On September 15, 2017, the Company, through HEICO Electronic, acquired all of the outstanding stock of AeroAntenna Technology, Inc. ("AAT"). The purchase price of this acquisition was paid in cash using proceeds from the Company's revolving credit facility. AAT designs and produces high performance active antenna systems for commercial aircraft, precision guided munitions, other defense applications and commercial uses. The Company believes that this acquisition is consistent with HEICO’s practice of acquiring high quality niche designers and manufacturers who also focus on customer needs and will further enable the Company to broaden its product offerings, technologies and customer base.
    
The following table summarizes the total consideration for the acquisition of AAT (in thousands):
Cash paid

$317,500

Less: cash acquired
(868
)
Cash paid, net
316,632

Contingent consideration
13,797

Additional purchase consideration
544

Total consideration

$330,973


    
    
As noted in the table above, the total consideration includes an accrual of $13.8 million as of the acquisition date representing the estimated fair value of contingent consideration the Company may be obligated to pay should AAT meet certain earnings objectives during the first six years following the acquisition. See Note 7, Fair Value Measurements, for additional information regarding the Company's contingent consideration obligation.
    
The following table summarizes the allocation of the total consideration for the acquisition of AAT to the estimated fair values of the tangible and identifiable intangible assets acquired and liabilities assumed (in thousands):
Assets acquired:
 
Goodwill

$157,901

Customer relationships
100,000

Intellectual property
39,000

Trade name
20,000

Inventories
8,306

Accounts receivable
6,115

Property, plant and equipment
1,893

Other assets
208

Total assets acquired, excluding cash
333,423

 
 
Liabilities assumed:
 
Accounts payable
1,299

Accrued expenses
1,151

Total liabilities assumed
2,450

Net assets acquired, excluding cash

$330,973



The primary items that generated the goodwill recognized were the premiums paid by the Company for the future earnings potential of AAT and the value of its assembled workforce that do not qualify for separate recognition.

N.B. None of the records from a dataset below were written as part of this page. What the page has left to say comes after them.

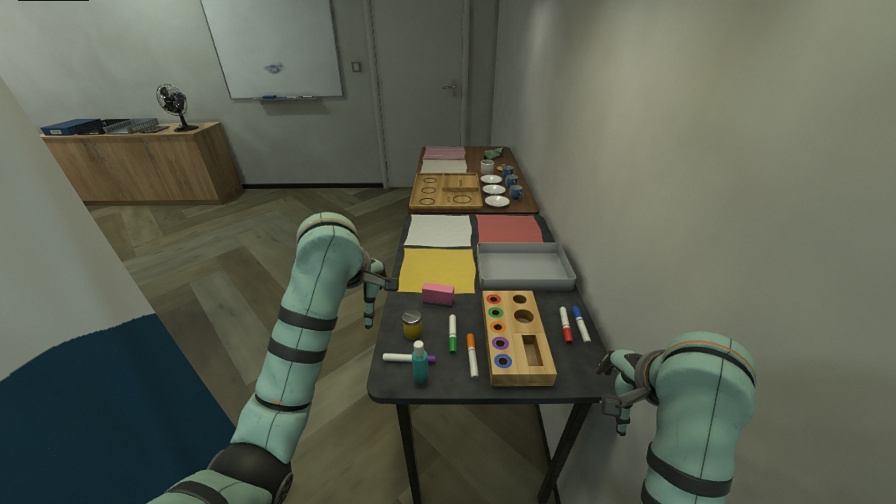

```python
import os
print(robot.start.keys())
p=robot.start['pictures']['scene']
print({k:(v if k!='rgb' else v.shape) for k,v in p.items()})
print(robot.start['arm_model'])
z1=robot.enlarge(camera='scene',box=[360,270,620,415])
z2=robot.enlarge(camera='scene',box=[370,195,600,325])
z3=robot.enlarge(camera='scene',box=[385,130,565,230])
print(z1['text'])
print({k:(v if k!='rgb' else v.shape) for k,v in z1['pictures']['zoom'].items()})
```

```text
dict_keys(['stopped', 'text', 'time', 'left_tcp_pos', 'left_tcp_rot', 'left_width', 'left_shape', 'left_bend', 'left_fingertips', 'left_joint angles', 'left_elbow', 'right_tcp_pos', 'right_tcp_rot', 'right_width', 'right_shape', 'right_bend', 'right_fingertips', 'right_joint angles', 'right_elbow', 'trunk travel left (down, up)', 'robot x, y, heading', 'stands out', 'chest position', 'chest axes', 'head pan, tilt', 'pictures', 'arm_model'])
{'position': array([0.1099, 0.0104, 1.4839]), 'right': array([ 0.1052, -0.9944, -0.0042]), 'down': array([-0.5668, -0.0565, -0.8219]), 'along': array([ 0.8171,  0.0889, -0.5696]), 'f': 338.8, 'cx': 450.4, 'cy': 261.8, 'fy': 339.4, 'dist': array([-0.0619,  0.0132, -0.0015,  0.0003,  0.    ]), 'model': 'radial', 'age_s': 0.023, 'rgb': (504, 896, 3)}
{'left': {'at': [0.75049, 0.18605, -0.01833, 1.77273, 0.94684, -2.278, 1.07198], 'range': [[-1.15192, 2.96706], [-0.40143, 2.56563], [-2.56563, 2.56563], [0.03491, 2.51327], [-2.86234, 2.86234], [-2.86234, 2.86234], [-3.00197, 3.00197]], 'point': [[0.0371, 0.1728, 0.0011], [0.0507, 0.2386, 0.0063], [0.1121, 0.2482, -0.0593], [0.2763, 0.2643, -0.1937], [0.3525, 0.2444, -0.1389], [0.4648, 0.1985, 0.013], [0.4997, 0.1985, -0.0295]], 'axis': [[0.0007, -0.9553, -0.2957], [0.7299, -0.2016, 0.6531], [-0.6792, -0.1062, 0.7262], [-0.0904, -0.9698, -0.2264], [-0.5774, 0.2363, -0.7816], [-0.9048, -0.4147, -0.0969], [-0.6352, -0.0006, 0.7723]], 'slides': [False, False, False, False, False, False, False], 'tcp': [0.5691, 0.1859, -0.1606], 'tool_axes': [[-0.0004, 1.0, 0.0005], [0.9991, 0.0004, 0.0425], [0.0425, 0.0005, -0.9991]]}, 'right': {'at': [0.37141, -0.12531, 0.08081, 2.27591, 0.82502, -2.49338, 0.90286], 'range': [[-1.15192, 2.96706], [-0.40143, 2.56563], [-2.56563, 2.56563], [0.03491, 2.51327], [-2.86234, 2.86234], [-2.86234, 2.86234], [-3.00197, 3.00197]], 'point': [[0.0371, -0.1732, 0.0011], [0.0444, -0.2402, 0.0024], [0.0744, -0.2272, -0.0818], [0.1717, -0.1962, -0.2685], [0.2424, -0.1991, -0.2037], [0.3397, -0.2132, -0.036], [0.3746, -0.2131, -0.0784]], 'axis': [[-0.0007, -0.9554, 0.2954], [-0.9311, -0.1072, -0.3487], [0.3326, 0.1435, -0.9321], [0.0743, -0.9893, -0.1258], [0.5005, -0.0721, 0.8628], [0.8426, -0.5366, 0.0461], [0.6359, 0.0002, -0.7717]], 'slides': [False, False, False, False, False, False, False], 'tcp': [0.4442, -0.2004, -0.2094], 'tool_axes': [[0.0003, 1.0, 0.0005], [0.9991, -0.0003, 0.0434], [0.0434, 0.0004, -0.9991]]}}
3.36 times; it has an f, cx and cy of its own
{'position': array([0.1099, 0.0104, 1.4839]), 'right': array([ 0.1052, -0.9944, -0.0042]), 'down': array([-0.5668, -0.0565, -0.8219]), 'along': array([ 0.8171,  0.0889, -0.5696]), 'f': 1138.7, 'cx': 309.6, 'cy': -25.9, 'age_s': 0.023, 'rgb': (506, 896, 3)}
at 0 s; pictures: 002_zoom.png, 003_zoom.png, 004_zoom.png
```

The amortization period of the customer relationships, intellectual property and trade name acquired is 15 years, 15 years and indefinite, respectively. The operating results of AAT were included in the Company’s results of operations from the effective acquisition date. The Company's consolidated net sales and net income attributable to HEICO for the fiscal year ended October 31, 2017 includes $10.2 million and $2.5 million, respectively from the acquisition of AAT.     
    
The following table presents unaudited pro forma financial information for fiscal 2017 and fiscal 2016 as if the acquisition of AAT had occurred as of November 1, 2015 (in thousands, except per share data):
 
Year ended October 31,
 
2017
 
2016
Net sales

$1,582,653

 

$1,428,336

Net income from consolidated operations

$220,419

 

$185,070

Net income attributable to HEICO

$198,744

 

$165,112

Net income per share attributable to HEICO shareholders:
 
 
 
Basic

$1.51

 

$1.26

Diluted

$1.47

 

$1.24



The pro forma financial information is presented for comparative purposes only and is not necessarily indicative of the results of operations that actually would have been achieved if the acquisition had taken place as of November 1, 2015. The unaudited pro forma financial information includes adjustments to historical amounts such as additional amortization expense related to intangible assets acquired, increased interest expense associated with borrowings to finance the acquisition and inventory purchase accounting adjustments charged to cost of sales as the inventory is sold.

Robertson Acquisition

On January 11, 2016, the Company, through HEICO Electronic, acquired all of the limited liability company interests of Robertson Fuel Systems, LLC ("Robertson"). The purchase price of this acquisition was paid in cash using proceeds from the Company’s revolving credit facility. Robertson designs and produces mission-extending, crashworthy and ballistically self-sealing auxiliary fuel systems for military rotorcraft. The Company believes that this acquisition is consistent with HEICO’s practice of acquiring outstanding niche designers and manufacturers of critical components in the defense industry and will further enable the Company to broaden its product offerings, technologies and customer base.
    
The following table summarizes the total consideration for the acquisition of Robertson (in thousands):
Cash paid

$256,293

Less: cash acquired
(3,271
)
Total consideration

$253,022



    
The following table summarizes the allocation of the total consideration for the acquisition of Robertson to the estimated fair values of the tangible and identifiable intangible assets acquired and liabilities assumed (in thousands):
Assets acquired:
 
Goodwill

$93,425

Customer relationships
55,100

Intellectual property
39,600

Trade name
28,400

Inventories
27,417

Property, plant and equipment
7,476

Accounts receivable
4,973

Other assets
1,884

Total assets acquired, excluding cash
258,275

 
 
Liabilities assumed:
 
Accounts payable
4,606

Accrued expenses
647

Total liabilities assumed
5,253

Net assets acquired, excluding cash

$253,022


    
The primary items that generated the goodwill recognized were the premiums paid by the Company for the future earnings potential of Robertson and the value of its assembled workforce that do not qualify for separate recognition. The amortization period of the customer relationships, intellectual property and trade name acquired is 15 years, 22 years and indefinite, respectively. Acquisition costs associated with the purchase of Robertson totaled $3.1 million in fiscal 2016 and were recorded as a component of SG&A expenses in the Company's Consolidated Statements of Operations. The operating results of Robertson were included in the Company’s results of operations from the effective acquisition date. The Company's consolidated net sales and net income attributable to HEICO for the fiscal year ended October 31, 2016 includes $84.1 million and $12.3 million, respectively, from the acquisition of Robertson, exclusive of the aforementioned acquisition costs.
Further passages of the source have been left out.